Data Grid

insurtech

Enterprise Data Grid Standardization
Scaling B2B Data Manipulation for High-Volume Workflows
Date: 2023 - 2024
Role: Director of Design
Executive Summary
Problem: Our existing design system was geared towards consumer-centric apps and failed to support complex B2B datasets. Users struggled to manage data grids exceeding 100,000 rows due to hidden UX affordances, inefficient boolean logic, and rigid view customization.

Action: I led the design of a new, standardized data grid filter and view module. We bypassed the limitations of "out-of-the-box" solutions by splitting filtering and settings into distinct, high-visibility features and expanding the logic system to handle complex categorical data.
Results
• Scalability: Enabled complex boolean search queries across 100k+ rows and 20+ columns.
• Standardization: The module became the official UI standard for all data grid designs across the company's product suite.
• ​​​​​​​Efficiency: Improved table functions discovery by moving hidden column-level actions to a centralized global table control.
Context & Strategic Objective
The core issue was a "consumer-centric" design system being forced into a "B2B" environment. The default MUI X Data Grid required users to perform repetitive actions for simple filters and provided no clear visual affordance for customization.
Strategic Mandate
1. Centralize Control: Move table customization from individual headers to a permanent, global UI affordance.
2. Advanced Logic: Create "intra-condition" boolean operators to allow sophisticated filtering of categorical data (e.g., "and & not" logic).
3. View Persistence: Enable users to "freeze" columns and customize layouts without scrolling, solving for density and screen real estate.
4. User Empowerment: Enable “Home Office Users” (an admin like user persona in the Life & Annuity industry) to efficiently and quickly create and access data subsets in our LifetimeAGENT product.
Solution Architecture
I directed the team to move away from "hover-based" interactions toward a more robust, situational UI/UX framework.

Feature Splitting: We separated "Filters" from "Settings" to reduce cognitive load, housing them in a standardized accordion UI above the table.

Input Optimization: We implemented a tiered input strategy: chips for small data sets, multi-select for large sets, and ranges for monetary/date values.

Density vs.

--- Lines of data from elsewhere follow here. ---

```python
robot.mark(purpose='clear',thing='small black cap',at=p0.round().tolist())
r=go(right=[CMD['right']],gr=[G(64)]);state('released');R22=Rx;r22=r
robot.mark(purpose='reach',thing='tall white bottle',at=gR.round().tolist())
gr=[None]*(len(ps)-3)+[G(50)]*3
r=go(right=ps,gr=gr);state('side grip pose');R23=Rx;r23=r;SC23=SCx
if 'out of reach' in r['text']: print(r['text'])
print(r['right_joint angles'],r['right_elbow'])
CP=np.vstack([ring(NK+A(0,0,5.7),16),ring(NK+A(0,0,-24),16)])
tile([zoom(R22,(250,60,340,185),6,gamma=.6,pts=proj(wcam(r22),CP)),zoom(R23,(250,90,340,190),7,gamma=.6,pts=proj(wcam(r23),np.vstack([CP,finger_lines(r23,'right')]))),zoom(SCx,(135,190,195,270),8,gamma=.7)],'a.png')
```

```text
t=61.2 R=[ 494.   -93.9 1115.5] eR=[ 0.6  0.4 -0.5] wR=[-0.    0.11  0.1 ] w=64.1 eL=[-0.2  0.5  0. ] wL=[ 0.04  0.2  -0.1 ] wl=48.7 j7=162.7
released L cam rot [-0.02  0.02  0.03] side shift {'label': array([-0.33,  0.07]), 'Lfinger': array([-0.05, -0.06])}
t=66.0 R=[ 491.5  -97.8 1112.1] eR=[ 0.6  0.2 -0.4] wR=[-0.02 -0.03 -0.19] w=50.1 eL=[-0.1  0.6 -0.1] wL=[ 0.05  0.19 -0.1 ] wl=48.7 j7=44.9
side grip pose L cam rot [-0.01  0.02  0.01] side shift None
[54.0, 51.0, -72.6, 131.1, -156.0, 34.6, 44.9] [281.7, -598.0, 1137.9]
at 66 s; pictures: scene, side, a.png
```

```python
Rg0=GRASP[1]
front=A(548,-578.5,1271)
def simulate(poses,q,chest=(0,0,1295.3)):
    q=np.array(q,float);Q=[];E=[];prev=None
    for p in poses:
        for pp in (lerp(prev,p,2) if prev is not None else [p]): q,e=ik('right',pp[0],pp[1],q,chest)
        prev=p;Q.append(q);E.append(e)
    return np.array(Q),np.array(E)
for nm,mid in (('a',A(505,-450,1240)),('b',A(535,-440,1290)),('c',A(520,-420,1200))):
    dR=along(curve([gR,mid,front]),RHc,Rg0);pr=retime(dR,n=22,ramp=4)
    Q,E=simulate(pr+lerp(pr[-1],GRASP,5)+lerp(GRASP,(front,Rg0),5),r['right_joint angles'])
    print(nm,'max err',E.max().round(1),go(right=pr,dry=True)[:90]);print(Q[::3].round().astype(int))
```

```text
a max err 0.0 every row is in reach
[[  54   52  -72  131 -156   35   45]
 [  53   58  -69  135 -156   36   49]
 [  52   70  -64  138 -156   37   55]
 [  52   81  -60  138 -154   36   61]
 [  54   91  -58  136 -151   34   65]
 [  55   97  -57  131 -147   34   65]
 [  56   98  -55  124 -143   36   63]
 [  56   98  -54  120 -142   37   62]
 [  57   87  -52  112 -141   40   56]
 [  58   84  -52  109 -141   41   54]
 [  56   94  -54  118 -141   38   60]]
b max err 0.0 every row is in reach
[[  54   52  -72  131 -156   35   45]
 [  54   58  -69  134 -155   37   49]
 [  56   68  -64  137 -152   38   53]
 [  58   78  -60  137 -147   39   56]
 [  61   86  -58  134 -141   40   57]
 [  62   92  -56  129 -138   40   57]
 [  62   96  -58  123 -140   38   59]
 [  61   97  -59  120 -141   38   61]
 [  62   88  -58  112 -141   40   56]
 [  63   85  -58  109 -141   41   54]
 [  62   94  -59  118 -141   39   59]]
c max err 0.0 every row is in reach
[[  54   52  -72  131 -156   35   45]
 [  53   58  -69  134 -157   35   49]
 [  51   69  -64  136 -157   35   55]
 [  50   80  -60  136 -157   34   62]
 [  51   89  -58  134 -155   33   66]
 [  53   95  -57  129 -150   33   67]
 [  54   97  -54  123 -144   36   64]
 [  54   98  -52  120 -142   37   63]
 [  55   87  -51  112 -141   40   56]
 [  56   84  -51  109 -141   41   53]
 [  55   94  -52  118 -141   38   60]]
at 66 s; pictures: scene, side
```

Clarity: In the "Settings" panel, we used standardized icons for column freezing and visibility to maximize the space available for actual data labels.

Integration & Adaptation: Once Design, Product Management and Engineering were in agreement we canonized our custom created components in our design system, after which Engineering added the feature to all data grids in LifetimeAGENT.
The Messy Middle
Strategic design requires knowing what to cut to ensure delivery.

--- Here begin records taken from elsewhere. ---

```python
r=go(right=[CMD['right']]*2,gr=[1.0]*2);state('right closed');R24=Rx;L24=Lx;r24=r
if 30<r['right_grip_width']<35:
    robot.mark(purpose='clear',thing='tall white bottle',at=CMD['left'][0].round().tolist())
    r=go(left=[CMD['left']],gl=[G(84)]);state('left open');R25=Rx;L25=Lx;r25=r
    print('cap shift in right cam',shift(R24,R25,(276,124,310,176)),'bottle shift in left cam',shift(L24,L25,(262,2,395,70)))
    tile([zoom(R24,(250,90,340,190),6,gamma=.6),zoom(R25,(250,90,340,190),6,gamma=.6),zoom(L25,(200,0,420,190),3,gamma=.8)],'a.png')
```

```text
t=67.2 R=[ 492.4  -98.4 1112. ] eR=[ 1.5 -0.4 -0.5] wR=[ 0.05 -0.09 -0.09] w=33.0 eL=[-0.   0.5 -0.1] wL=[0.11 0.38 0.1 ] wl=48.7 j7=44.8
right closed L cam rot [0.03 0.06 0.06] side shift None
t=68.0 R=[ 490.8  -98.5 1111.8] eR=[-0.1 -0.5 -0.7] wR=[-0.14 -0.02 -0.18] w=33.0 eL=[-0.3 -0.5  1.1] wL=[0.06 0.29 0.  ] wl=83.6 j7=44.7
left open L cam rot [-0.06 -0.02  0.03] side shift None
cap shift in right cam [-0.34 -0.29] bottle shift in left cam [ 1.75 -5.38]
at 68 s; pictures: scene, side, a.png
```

Strategic Trade-off: During development, we made the decision to descope "Data Grid Profiles" (the ability to save/load custom data grid views). While valuable, we prioritized getting the foundational filtering logic and UI components into the design system first. We intentionally designed the architecture to be "profile-ready" so the feature could be added later without a total refactor.

UI Friction: The "Settings" panel proved difficult to design. We initially explored advanced content sorting but realized it would clutter the UI and compete with column labels. We scrapped the option to freeze a column on the left-side entirely, after user research suggested it wasn't valued by users. I made the call to keep Settings simple and move complex logic entirely into the Filter module.
Quantitative & Qualitative Impact
The success of this initiative was measured by its immediate adoption as a global component.

Organizational Adoption: 100% of new and existing data-heavy table components now utilize this standardized UI/UX module.

Logic Expansion: Users can now manipulate categorical data entries using a single filter which previously required 1+ separate boolean steps (1 filter per category).

Improved QA: Canonizing these functions into the design system library reduced the volume of "custom table" defects reported by Engineering.

Improved Time-To-Task: The filter and settings UI/UX redesign removed the friction associated with creating fine grain data subsets in datasets of 100K+ rows.
Retrospective & Next Horizon
This project reinforced the need for B2B-specific patterns that prioritize high-density utility over consumer "simplicity."

Key Learnings: We used MUI as our jumping off point in creating our proprietary sureUI design system. While doing so provided us a great head start, it requires a Director-level eye to spot where the framework's "consumer" DNA fails an "enterprise" user.​​​​​​​

Next Horizon: The next phase is to re-introduce the “Data Grid Profiles”. Now that the UI components are stable, we can layer on the saved-view functionality to help power users access their most frequently used data subsets and table views with one click.